Assim, explica Jonsson, “verificou-se que não há risco de persistência ou bioacumulação no filé do peixe, quando estes animais são alimentados com uma dieta contendo este fármaco nas doses avaliadas nesse estudo. Entretanto, os filés só poderiam ser consumidos após um período de carência de pelo menos 4 dias, em peixes expostos à temperatura de 28º C, segundo estudos da equipe”

Regulamentação

“Considerando este limite máximo para músculo de peixe, os resultados demonstraram que o filé de tambaqui tratado com a ração medicada durante 34 dias só poderia ser consumido após um período de carência de 4 dias, uma vez que, no estado estacionário (quando a concentração do fármaco no músculo se mantém constante de intervalo para intervalo de tempo, durante o tratamento), o resíduo total no filé foi próximo ou acima do valor máximo permitido”.

“É imprescindível considerar que o nosso estudo adotou a estratégia de incorporar o medicamento na ração comercial por revestimento com etilcelulose, com base em avaliações que demonstraram que o revestimento da ração com uma quantidade tão pequena quanto 0,75% p/p de etilcelulose resultou em lotes homogêneos de ração medicada e baixíssima lixiviação do Albendazol da ração para a água – menos de 1%, destaca Cordeiro”.

Assim, explica a pós doutoranda da Unicamp Patrícia Braga, “nossos ensaios experimentais foram realizados de forma a viabilizar um tratamento seguro em larga escala para peixes, garantindo que recebessem a dose terapêutica pretendida”.

É importante destacar que, embora os tratamentos avaliados não tenham gerado eliminação total de parasitas, os dados contribuem com relevantes informações para o uso seguro e regulamentação desse medicamento no tratamento da acantocefalose.

Importância econômica

Diante das atuais dificuldades enfrentadas no tratamento desta doença em tambaqui, este estudo é um passo importante para futuros trabalhos relacionados, por exemplo, à avaliação do efeito terapêutico de outras doses, assim como da sua associação com produtos naturais anti-helmínticos.

Além disso, destaca Braga, “constatamos o potencial do uso da etilcelulose para gerar uma ração medicada adequada – distribuição homogênea do medicamento nos grânulos de ração e baixa lixiviação do fármaco para a água, para ser administrada em tratamento de doenças de peixes em larga escala”.

É importante ressaltar que a aquicultura é o setor de produção de alimentos que mais cresce no mundo, sendo representada principalmente pela piscicultura e que no Brasil representa mais de 80% da aquicultura nacional, com destaque para a criação de peixes redondos, cuja produção tem como maior representante o tambaqui, espécie que representa um produto de valor econômico atrativo e com grande potencial de exportação.

O Brasil possui grande potencial para atender a demanda mundial de peixes, no entanto são muitos os desafios a serem solucionados na piscicultura brasileira, em que as doenças parasitárias representam uma grande preocupação.

A administração oral de medicamentos a partir da ração medicada é a forma preferida dos piscicultores para o tratamento de doenças, devido a sua praticidade e menor custo.
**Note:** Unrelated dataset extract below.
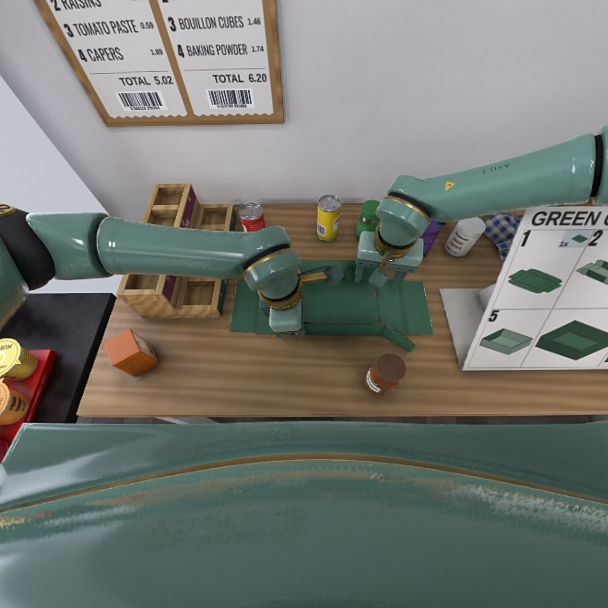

No entanto, é imprescindível considerar que a literatura científica tem relatado que problemas relacionados a este método podem estar contribuindo para a falta de sucesso dos tratamentos terapêuticos em pisciculturas, devido à heterogeneidade da distribuição do fármaco nos grânulos da ração e à lixiviação do fármaco da ração para a água, comprometendo a dose que os peixes deveriam ingerir.

Portanto, é fundamental o desenvolvimento de estratégias seguras de incorporação do fármaco na ração de forma a minimizar a sua lixiviação para a água e garantir que os peixes recebam a dose terapêutica pretendida, sendo possível, dessa forma, avaliar a real eficiência do tratamento.

Os autores do trabalho são Rafaelle Cordeiro e Patrícia Campos Braga (Unicamp), Claudio Jonsson (Embrapa Meio Ambiente), Franmir Rodrigues Brandão e Edsandra Campos Chagas (Embrapa Amazônia Ocidental) e Felix Guillermo Reyes (Unicamp).